Nella stessa prefazione un altro aspetto fondamentale è quello del rifiuto di qualsivoglia interpretazione allegorica della propria opera. Non solo Tolkien dichiara di «detestare cordialmente l’allegoria in tutte le sue manifestazioni», ma sconsiglia di leggere l’opera che più di tutte lo ha reso famoso in chiave allegorica, distinguendo l’applicabilità al pensiero e all’esperienza del lettore con l’allegoria, che invece richiede un intervento autoriale che non vi è stato.

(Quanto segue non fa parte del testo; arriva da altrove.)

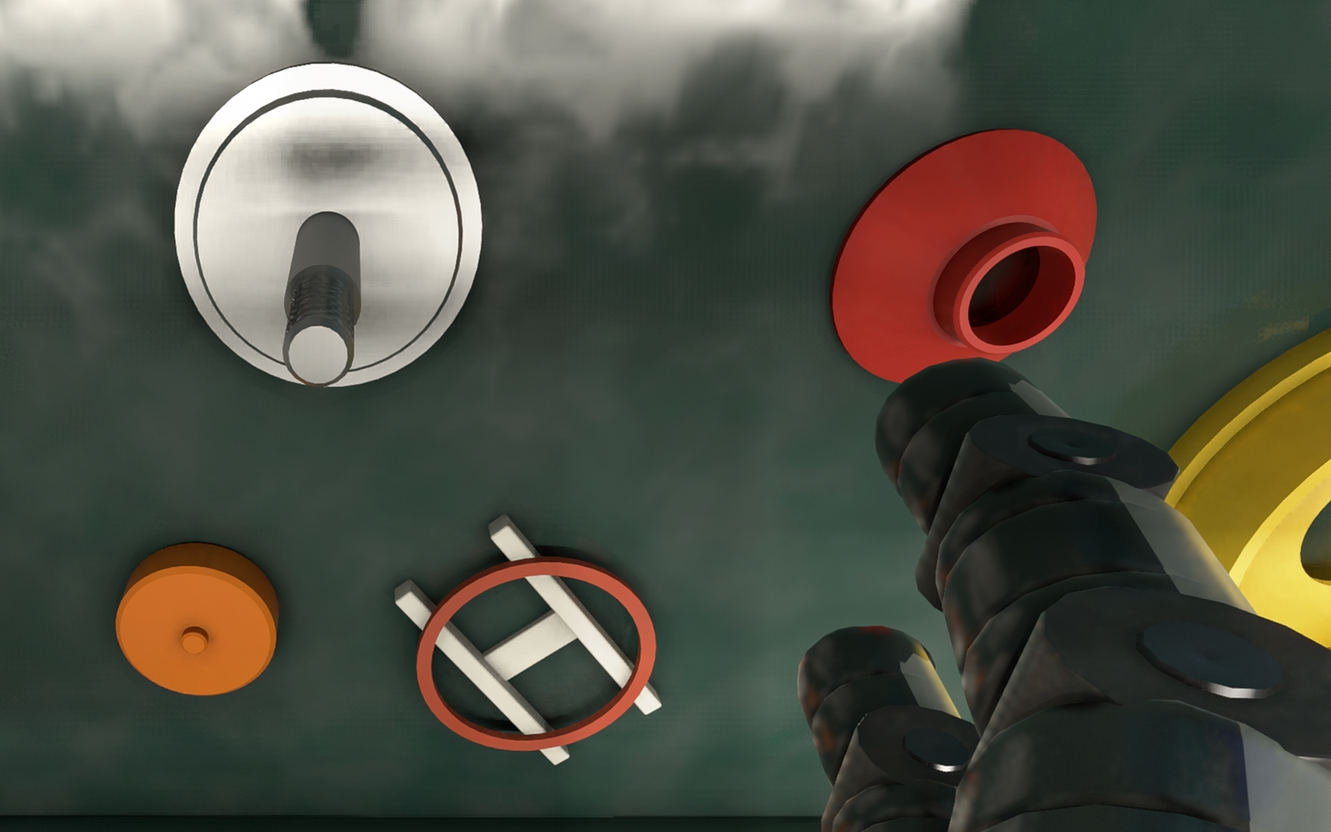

Insomma, niente Hitler o Churchill dietro ai personaggi della Terra di Mezzo: bisogna leggere il libro così come è scritto, senza cadere nella tentazione di attribuire questo o quel fallace significato dietro a questo o quell’angolo dell’opera. Si legga questa senza postulare metafisici piani di similitudine, tendenza spesso presente in certa critica che diffonde talvolta errate letture delle opere arrivando ad ostacolarne la libera e spensierata fruizione.
Linberi e spensierati, due aggettivi non usati a caso. È così che ci si deve accostare a quest’opera così densa e robusta, così pregna di eventi, emozioni, sentimenti. Un’opera epica, un’opera-mondo che ha sempre tanto da dire, e che tanto, grazie all’ispirazione che ha fornito, ha fatto dire. Ma nessun romanzo fantasy è stato capace di toccare le vette de Il Signore degli Anelli, un’opera che piace, e piace ancora oggi, per tanti diversi motivi.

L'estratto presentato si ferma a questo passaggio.